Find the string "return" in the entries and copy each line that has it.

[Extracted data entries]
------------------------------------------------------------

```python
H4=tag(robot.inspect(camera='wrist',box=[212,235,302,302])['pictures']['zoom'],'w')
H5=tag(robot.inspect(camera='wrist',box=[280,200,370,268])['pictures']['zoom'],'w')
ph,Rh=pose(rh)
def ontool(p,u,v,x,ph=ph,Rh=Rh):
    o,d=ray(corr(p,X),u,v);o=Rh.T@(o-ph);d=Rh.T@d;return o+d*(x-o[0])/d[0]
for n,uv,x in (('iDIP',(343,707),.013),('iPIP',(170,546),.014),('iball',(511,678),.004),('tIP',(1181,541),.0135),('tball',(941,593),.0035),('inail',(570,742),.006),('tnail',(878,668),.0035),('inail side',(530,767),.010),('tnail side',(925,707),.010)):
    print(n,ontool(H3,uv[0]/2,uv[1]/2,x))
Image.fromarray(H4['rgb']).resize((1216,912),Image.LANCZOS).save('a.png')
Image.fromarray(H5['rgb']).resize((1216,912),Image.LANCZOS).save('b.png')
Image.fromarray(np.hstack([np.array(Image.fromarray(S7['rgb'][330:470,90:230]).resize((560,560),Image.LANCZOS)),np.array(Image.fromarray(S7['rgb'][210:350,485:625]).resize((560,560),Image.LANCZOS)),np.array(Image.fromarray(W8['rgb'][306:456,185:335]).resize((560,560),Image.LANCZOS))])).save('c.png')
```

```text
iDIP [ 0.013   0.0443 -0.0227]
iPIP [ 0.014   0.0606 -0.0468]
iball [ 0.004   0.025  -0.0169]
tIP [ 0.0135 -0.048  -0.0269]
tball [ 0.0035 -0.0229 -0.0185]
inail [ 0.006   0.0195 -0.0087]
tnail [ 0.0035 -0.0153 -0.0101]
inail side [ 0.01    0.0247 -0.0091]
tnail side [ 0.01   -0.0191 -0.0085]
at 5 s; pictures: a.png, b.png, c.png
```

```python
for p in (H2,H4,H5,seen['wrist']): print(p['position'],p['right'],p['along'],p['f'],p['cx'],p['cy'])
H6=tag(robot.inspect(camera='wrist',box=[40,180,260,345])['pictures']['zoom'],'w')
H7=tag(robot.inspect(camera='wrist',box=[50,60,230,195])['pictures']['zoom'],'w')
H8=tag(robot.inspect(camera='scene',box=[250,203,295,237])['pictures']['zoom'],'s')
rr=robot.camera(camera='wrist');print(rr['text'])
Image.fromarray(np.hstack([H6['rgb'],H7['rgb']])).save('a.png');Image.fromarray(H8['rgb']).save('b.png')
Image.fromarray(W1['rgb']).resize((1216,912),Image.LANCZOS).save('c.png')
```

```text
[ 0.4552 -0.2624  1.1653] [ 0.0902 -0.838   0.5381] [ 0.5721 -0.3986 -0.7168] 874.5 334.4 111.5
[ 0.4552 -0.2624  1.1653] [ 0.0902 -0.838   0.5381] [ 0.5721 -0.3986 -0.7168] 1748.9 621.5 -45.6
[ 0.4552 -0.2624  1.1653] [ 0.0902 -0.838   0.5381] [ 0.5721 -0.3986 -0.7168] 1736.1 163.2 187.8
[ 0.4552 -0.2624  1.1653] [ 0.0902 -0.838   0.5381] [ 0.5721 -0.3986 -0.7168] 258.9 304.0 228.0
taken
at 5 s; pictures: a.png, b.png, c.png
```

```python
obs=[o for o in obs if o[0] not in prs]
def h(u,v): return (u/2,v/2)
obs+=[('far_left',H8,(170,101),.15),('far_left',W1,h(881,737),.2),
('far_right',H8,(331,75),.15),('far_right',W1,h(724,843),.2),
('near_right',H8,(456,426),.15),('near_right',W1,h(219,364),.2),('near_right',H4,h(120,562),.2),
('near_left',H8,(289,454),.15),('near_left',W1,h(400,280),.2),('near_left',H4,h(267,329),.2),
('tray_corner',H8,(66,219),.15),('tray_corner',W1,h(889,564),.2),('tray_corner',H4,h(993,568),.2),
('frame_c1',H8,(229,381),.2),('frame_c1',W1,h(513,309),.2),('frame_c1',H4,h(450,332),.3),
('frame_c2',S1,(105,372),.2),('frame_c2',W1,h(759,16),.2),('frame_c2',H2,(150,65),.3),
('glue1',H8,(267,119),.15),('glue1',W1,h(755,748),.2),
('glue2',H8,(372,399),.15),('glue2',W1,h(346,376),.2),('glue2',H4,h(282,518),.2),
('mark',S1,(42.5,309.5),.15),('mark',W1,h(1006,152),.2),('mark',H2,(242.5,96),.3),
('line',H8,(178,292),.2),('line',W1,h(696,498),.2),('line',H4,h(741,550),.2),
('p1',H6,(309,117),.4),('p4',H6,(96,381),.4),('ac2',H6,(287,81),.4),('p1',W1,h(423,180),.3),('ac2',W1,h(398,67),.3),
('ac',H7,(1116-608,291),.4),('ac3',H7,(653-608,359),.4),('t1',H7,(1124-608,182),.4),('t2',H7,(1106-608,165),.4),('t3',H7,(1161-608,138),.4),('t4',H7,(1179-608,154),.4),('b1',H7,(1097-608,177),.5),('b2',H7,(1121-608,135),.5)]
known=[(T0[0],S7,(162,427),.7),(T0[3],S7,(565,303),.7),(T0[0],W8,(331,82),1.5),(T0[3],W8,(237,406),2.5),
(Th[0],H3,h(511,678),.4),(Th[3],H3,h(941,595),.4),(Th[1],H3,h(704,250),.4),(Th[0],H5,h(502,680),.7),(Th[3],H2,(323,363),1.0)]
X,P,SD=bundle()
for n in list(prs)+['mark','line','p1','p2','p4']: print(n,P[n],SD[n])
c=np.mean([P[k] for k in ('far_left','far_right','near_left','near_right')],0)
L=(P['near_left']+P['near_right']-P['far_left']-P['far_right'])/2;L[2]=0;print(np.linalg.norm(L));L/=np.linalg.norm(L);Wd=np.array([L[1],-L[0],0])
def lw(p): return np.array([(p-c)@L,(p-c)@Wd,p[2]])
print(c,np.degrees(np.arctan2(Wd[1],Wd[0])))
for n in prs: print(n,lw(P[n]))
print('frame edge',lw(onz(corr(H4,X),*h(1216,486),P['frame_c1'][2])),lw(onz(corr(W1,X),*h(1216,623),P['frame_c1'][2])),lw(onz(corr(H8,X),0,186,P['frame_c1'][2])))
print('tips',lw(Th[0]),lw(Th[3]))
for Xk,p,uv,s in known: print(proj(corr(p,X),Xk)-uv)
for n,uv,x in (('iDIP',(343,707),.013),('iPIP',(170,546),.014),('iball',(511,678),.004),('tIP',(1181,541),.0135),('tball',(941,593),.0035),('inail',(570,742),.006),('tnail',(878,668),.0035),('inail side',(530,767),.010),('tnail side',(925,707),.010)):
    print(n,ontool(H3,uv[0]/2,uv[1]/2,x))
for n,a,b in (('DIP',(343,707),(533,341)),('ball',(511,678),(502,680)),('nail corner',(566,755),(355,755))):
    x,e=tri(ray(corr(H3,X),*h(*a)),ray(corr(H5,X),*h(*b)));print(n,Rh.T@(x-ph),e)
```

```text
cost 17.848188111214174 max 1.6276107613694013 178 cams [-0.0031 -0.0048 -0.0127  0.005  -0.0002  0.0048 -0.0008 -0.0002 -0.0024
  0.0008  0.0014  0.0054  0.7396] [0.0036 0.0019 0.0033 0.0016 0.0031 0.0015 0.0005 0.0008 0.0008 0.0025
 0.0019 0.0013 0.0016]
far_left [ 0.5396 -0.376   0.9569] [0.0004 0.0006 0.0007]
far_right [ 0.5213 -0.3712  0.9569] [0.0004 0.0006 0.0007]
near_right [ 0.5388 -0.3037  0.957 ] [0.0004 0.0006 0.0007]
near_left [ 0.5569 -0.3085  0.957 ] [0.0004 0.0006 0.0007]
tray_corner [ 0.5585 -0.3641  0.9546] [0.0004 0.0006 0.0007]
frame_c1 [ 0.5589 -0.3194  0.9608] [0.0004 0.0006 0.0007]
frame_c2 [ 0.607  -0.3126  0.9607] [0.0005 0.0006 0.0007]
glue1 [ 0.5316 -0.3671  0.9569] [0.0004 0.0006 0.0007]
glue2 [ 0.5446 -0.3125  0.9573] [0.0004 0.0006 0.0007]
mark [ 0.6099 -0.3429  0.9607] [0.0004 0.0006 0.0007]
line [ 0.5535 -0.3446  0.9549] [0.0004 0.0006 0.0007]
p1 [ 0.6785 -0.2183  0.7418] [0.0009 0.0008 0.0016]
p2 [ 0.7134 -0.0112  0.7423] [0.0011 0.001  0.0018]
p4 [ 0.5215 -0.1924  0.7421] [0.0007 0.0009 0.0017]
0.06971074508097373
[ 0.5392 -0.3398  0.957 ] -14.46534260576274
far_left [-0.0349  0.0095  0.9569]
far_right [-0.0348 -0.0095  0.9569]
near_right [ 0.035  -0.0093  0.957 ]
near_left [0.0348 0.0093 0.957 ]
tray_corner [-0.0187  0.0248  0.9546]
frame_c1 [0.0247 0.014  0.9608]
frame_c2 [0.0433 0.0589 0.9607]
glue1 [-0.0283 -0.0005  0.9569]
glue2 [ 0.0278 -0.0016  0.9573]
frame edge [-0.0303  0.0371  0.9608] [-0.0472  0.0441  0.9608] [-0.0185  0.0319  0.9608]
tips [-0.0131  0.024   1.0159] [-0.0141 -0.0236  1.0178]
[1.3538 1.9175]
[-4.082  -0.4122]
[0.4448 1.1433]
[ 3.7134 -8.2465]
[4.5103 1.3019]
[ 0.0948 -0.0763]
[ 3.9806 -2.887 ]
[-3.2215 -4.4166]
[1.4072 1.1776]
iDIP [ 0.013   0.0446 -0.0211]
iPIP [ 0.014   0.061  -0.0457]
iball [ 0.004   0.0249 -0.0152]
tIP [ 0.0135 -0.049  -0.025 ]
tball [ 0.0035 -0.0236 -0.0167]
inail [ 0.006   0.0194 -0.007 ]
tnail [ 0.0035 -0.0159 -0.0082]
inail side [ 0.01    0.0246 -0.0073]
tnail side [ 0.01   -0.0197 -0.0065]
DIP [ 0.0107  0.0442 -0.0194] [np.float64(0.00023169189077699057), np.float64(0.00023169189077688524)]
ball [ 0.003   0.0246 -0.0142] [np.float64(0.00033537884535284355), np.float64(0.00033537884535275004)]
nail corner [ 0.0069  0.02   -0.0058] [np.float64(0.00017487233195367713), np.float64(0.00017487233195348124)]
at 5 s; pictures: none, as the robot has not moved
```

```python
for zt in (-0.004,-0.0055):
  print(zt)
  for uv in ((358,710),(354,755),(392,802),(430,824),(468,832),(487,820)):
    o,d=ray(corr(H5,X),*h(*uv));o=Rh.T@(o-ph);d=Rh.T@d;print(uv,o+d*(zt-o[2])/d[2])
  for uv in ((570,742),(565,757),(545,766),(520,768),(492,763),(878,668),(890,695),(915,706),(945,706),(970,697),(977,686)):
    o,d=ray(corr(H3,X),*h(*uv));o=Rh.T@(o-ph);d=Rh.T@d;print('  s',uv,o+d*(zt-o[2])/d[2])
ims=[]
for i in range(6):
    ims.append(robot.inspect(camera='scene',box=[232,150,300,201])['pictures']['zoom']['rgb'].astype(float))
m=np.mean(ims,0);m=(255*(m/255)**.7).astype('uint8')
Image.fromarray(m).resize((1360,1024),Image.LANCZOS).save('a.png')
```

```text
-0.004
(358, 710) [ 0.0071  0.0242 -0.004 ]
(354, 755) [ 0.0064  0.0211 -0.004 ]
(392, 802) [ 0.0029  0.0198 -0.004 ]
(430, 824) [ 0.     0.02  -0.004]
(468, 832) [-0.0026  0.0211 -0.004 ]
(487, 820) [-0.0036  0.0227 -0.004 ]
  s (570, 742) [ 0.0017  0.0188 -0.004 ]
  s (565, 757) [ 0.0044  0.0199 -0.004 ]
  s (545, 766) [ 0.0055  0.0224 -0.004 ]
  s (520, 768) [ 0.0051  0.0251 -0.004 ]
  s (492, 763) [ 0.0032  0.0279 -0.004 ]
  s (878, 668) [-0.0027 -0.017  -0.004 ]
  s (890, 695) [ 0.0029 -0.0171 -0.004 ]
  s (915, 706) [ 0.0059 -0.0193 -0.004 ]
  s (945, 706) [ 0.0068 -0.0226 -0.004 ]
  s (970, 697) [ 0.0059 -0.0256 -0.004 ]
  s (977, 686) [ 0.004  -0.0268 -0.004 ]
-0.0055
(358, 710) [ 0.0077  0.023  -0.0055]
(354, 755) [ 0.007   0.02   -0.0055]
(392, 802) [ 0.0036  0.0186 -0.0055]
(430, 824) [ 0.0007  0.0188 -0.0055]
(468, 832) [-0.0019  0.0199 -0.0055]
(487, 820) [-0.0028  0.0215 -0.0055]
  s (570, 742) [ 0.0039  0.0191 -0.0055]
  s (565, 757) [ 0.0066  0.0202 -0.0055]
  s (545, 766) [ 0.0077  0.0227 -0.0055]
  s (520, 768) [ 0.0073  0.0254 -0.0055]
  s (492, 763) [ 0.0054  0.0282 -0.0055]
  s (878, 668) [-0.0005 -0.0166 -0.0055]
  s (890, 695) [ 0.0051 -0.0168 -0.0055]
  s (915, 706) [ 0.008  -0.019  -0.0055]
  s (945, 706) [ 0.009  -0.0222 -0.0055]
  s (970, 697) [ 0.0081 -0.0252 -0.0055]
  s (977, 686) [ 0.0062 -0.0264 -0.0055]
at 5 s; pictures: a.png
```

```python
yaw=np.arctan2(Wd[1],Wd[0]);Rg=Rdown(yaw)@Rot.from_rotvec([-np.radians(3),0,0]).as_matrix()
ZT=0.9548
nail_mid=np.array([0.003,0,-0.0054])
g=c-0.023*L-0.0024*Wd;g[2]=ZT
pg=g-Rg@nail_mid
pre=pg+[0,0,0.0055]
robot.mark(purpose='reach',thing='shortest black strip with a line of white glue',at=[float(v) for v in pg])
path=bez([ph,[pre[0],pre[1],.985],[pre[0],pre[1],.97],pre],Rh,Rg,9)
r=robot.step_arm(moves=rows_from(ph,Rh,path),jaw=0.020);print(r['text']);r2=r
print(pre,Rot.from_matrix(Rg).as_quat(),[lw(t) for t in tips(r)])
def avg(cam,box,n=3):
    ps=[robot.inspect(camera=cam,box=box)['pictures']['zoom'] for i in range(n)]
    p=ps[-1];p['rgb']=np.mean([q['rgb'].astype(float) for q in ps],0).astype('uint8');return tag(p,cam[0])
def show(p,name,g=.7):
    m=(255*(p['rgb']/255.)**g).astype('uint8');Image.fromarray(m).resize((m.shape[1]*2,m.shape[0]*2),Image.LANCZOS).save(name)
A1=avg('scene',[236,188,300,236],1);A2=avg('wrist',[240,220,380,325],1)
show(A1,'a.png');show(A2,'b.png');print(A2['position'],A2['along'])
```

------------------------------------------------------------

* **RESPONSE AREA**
    o,d=ray(corr(p,X),u,v);o=Rh.T@(o-ph);d=Rh.T@d;return o+d*(x-o[0])/d[0]
def h(u,v): return (u/2,v/2)
def lw(p): return np.array([(p-c)@L,(p-c)@Wd,p[2]])
    p=ps[-1];p['rgb']=np.mean([q['rgb'].astype(float) for q in ps],0).astype('uint8');return tag(p,cam[0])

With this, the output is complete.